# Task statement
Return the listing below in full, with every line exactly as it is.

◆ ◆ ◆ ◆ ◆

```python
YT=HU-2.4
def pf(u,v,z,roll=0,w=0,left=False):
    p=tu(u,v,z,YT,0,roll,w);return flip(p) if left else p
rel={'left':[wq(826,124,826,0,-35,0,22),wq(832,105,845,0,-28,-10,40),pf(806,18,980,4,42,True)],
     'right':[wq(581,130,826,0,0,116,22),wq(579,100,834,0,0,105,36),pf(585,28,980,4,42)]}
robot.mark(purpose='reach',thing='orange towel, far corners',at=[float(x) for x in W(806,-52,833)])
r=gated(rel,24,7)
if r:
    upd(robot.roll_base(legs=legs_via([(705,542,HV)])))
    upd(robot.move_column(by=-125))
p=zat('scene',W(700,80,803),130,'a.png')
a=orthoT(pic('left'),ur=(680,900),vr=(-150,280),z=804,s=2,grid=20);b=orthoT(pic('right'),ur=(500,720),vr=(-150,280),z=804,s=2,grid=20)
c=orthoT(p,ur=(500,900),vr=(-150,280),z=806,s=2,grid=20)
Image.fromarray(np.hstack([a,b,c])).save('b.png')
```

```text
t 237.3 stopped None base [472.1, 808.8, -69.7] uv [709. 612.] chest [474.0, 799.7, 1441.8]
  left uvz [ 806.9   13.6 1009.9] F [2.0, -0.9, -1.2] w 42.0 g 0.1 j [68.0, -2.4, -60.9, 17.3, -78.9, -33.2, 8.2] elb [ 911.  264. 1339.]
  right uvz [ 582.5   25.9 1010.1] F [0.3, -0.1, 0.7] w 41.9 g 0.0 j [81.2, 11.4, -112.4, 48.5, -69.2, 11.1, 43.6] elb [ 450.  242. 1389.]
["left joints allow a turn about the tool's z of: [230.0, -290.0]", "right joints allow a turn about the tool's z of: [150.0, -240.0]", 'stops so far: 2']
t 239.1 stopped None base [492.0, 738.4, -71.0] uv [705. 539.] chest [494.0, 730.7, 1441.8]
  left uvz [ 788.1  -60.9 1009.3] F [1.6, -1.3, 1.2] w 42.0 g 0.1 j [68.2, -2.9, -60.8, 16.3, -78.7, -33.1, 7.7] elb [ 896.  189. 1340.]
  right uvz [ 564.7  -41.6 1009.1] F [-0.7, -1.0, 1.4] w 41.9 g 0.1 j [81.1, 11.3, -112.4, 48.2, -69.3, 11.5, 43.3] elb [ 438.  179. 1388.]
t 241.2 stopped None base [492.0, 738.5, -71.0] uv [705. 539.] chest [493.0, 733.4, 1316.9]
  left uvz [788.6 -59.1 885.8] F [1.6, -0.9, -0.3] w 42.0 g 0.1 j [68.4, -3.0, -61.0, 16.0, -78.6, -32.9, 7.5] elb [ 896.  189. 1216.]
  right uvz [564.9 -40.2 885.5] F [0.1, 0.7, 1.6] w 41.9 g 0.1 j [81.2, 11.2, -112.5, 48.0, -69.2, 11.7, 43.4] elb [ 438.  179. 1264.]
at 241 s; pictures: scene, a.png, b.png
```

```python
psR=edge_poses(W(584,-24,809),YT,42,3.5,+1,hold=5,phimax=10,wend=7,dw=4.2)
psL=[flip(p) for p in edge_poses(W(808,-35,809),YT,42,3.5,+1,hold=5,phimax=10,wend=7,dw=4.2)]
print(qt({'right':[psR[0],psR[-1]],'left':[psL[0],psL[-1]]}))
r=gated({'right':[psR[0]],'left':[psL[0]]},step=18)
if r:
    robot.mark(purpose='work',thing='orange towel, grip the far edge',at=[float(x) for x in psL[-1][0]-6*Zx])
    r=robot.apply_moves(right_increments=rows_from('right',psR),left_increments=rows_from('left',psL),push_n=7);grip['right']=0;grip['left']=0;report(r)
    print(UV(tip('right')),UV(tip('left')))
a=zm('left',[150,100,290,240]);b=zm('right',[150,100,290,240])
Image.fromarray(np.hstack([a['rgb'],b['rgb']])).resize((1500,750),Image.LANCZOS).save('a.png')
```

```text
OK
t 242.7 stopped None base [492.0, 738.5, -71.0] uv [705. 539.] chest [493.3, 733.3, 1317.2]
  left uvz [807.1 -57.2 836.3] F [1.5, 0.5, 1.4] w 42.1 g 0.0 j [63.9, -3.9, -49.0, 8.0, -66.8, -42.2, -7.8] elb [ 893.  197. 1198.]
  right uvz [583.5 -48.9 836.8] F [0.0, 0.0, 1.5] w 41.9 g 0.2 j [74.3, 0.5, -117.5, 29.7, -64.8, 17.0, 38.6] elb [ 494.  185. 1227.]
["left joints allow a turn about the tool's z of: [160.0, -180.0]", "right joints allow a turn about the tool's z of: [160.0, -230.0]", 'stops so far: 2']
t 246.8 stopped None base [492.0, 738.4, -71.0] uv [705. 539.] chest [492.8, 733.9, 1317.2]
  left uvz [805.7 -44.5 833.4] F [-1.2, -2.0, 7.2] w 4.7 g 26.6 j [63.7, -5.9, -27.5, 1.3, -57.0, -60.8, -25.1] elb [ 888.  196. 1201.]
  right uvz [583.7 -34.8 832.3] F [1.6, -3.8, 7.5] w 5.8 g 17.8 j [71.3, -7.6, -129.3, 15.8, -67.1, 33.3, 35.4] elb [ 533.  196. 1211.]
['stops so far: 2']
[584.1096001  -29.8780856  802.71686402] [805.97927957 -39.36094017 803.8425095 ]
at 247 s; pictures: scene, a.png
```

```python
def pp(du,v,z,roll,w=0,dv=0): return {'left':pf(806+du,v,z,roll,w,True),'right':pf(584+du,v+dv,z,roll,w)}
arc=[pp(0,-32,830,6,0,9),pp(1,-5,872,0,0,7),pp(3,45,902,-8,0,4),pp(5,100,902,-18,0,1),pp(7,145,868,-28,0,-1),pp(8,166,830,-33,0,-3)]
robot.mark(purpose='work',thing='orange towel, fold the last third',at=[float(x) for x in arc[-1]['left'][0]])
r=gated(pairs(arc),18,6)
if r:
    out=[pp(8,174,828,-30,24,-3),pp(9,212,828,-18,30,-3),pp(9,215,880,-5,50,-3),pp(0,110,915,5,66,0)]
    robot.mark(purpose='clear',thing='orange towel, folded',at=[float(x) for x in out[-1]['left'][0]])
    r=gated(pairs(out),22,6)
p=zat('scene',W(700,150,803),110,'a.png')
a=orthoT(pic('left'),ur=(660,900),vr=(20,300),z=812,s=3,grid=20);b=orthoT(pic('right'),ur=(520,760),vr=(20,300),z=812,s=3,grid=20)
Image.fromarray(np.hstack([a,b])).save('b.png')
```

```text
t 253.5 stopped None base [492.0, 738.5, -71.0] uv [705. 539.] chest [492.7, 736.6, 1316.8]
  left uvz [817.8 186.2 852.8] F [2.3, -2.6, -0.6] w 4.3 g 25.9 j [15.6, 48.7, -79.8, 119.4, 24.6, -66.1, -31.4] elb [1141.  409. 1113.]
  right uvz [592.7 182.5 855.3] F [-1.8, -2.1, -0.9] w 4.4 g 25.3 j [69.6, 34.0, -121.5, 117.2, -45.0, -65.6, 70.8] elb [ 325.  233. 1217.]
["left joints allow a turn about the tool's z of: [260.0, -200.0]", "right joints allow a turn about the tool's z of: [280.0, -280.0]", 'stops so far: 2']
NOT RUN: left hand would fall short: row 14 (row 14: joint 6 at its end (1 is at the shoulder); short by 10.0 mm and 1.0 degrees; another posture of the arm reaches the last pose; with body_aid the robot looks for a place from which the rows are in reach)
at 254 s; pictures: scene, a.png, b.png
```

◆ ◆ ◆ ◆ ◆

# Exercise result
```python
YT=HU-2.4
def pf(u,v,z,roll=0,w=0,left=False):
    p=tu(u,v,z,YT,0,roll,w);return flip(p) if left else p
rel={'left':[wq(826,124,826,0,-35,0,22),wq(832,105,845,0,-28,-10,40),pf(806,18,980,4,42,True)],
     'right':[wq(581,130,826,0,0,116,22),wq(579,100,834,0,0,105,36),pf(585,28,980,4,42)]}
robot.mark(purpose='reach',thing='orange towel, far corners',at=[float(x) for x in W(806,-52,833)])
r=gated(rel,24,7)
if r:
    upd(robot.roll_base(legs=legs_via([(705,542,HV)])))
    upd(robot.move_column(by=-125))
p=zat('scene',W(700,80,803),130,'a.png')
a=orthoT(pic('left'),ur=(680,900),vr=(-150,280),z=804,s=2,grid=20);b=orthoT(pic('right'),ur=(500,720),vr=(-150,280),z=804,s=2,grid=20)
c=orthoT(p,ur=(500,900),vr=(-150,280),z=806,s=2,grid=20)
Image.fromarray(np.hstack([a,b,c])).save('b.png')
```

```text
t 237.3 stopped None base [472.1, 808.8, -69.7] uv [709. 612.] chest [474.0, 799.7, 1441.8]
  left uvz [ 806.9   13.6 1009.9] F [2.0, -0.9, -1.2] w 42.0 g 0.1 j [68.0, -2.4, -60.9, 17.3, -78.9, -33.2, 8.2] elb [ 911.  264. 1339.]
  right uvz [ 582.5   25.9 1010.1] F [0.3, -0.1, 0.7] w 41.9 g 0.0 j [81.2, 11.4, -112.4, 48.5, -69.2, 11.1, 43.6] elb [ 450.  242. 1389.]
["left joints allow a turn about the tool's z of: [230.0, -290.0]", "right joints allow a turn about the tool's z of: [150.0, -240.0]", 'stops so far: 2']
t 239.1 stopped None base [492.0, 738.4, -71.0] uv [705. 539.] chest [494.0, 730.7, 1441.8]
  left uvz [ 788.1  -60.9 1009.3] F [1.6, -1.3, 1.2] w 42.0 g 0.1 j [68.2, -2.9, -60.8, 16.3, -78.7, -33.1, 7.7] elb [ 896.  189. 1340.]
  right uvz [ 564.7  -41.6 1009.1] F [-0.7, -1.0, 1.4] w 41.9 g 0.1 j [81.1, 11.3, -112.4, 48.2, -69.3, 11.5, 43.3] elb [ 438.  179. 1388.]
t 241.2 stopped None base [492.0, 738.5, -71.0] uv [705. 539.] chest [493.0, 733.4, 1316.9]
  left uvz [788.6 -59.1 885.8] F [1.6, -0.9, -0.3] w 42.0 g 0.1 j [68.4, -3.0, -61.0, 16.0, -78.6, -32.9, 7.5] elb [ 896.  189. 1216.]
  right uvz [564.9 -40.2 885.5] F [0.1, 0.7, 1.6] w 41.9 g 0.1 j [81.2, 11.2, -112.5, 48.0, -69.2, 11.7, 43.4] elb [ 438.  179. 1264.]
at 241 s; pictures: scene, a.png, b.png
```

```python
psR=edge_poses(W(584,-24,809),YT,42,3.5,+1,hold=5,phimax=10,wend=7,dw=4.2)
psL=[flip(p) for p in edge_poses(W(808,-35,809),YT,42,3.5,+1,hold=5,phimax=10,wend=7,dw=4.2)]
print(qt({'right':[psR[0],psR[-1]],'left':[psL[0],psL[-1]]}))
r=gated({'right':[psR[0]],'left':[psL[0]]},step=18)
if r:
    robot.mark(purpose='work',thing='orange towel, grip the far edge',at=[float(x) for x in psL[-1][0]-6*Zx])
    r=robot.apply_moves(right_increments=rows_from('right',psR),left_increments=rows_from('left',psL),push_n=7);grip['right']=0;grip['left']=0;report(r)
    print(UV(tip('right')),UV(tip('left')))
a=zm('left',[150,100,290,240]);b=zm('right',[150,100,290,240])
Image.fromarray(np.hstack([a['rgb'],b['rgb']])).resize((1500,750),Image.LANCZOS).save('a.png')
```

```text
OK
t 242.7 stopped None base [492.0, 738.5, -71.0] uv [705. 539.] chest [493.3, 733.3, 1317.2]
  left uvz [807.1 -57.2 836.3] F [1.5, 0.5, 1.4] w 42.1 g 0.0 j [63.9, -3.9, -49.0, 8.0, -66.8, -42.2, -7.8] elb [ 893.  197. 1198.]
  right uvz [583.5 -48.9 836.8] F [0.0, 0.0, 1.5] w 41.9 g 0.2 j [74.3, 0.5, -117.5, 29.7, -64.8, 17.0, 38.6] elb [ 494.  185. 1227.]
["left joints allow a turn about the tool's z of: [160.0, -180.0]", "right joints allow a turn about the tool's z of: [160.0, -230.0]", 'stops so far: 2']
t 246.8 stopped None base [492.0, 738.4, -71.0] uv [705. 539.] chest [492.8, 733.9, 1317.2]
  left uvz [805.7 -44.5 833.4] F [-1.2, -2.0, 7.2] w 4.7 g 26.6 j [63.7, -5.9, -27.5, 1.3, -57.0, -60.8, -25.1] elb [ 888.  196. 1201.]
  right uvz [583.7 -34.8 832.3] F [1.6, -3.8, 7.5] w 5.8 g 17.8 j [71.3, -7.6, -129.3, 15.8, -67.1, 33.3, 35.4] elb [ 533.  196. 1211.]
['stops so far: 2']
[584.1096001  -29.8780856  802.71686402] [805.97927957 -39.36094017 803.8425095 ]
at 247 s; pictures: scene, a.png
```

```python
def pp(du,v,z,roll,w=0,dv=0): return {'left':pf(806+du,v,z,roll,w,True),'right':pf(584+du,v+dv,z,roll,w)}
arc=[pp(0,-32,830,6,0,9),pp(1,-5,872,0,0,7),pp(3,45,902,-8,0,4),pp(5,100,902,-18,0,1),pp(7,145,868,-28,0,-1),pp(8,166,830,-33,0,-3)]
robot.mark(purpose='work',thing='orange towel, fold the last third',at=[float(x) for x in arc[-1]['left'][0]])
r=gated(pairs(arc),18,6)
if r:
    out=[pp(8,174,828,-30,24,-3),pp(9,212,828,-18,30,-3),pp(9,215,880,-5,50,-3),pp(0,110,915,5,66,0)]
    robot.mark(purpose='clear',thing='orange towel, folded',at=[float(x) for x in out[-1]['left'][0]])
    r=gated(pairs(out),22,6)
p=zat('scene',W(700,150,803),110,'a.png')
a=orthoT(pic('left'),ur=(660,900),vr=(20,300),z=812,s=3,grid=20);b=orthoT(pic('right'),ur=(520,760),vr=(20,300),z=812,s=3,grid=20)
Image.fromarray(np.hstack([a,b])).save('b.png')
```

```text
t 253.5 stopped None base [492.0, 738.5, -71.0] uv [705. 539.] chest [492.7, 736.6, 1316.8]
  left uvz [817.8 186.2 852.8] F [2.3, -2.6, -0.6] w 4.3 g 25.9 j [15.6, 48.7, -79.8, 119.4, 24.6, -66.1, -31.4] elb [1141.  409. 1113.]
  right uvz [592.7 182.5 855.3] F [-1.8, -2.1, -0.9] w 4.4 g 25.3 j [69.6, 34.0, -121.5, 117.2, -45.0, -65.6, 70.8] elb [ 325.  233. 1217.]
["left joints allow a turn about the tool's z of: [260.0, -200.0]", "right joints allow a turn about the tool's z of: [280.0, -280.0]", 'stops so far: 2']
NOT RUN: left hand would fall short: row 14 (row 14: joint 6 at its end (1 is at the shoulder); short by 10.0 mm and 1.0 degrees; another posture of the arm reaches the last pose; with body_aid the robot looks for a place from which the rows are in reach)
at 254 s; pictures: scene, a.png, b.png
```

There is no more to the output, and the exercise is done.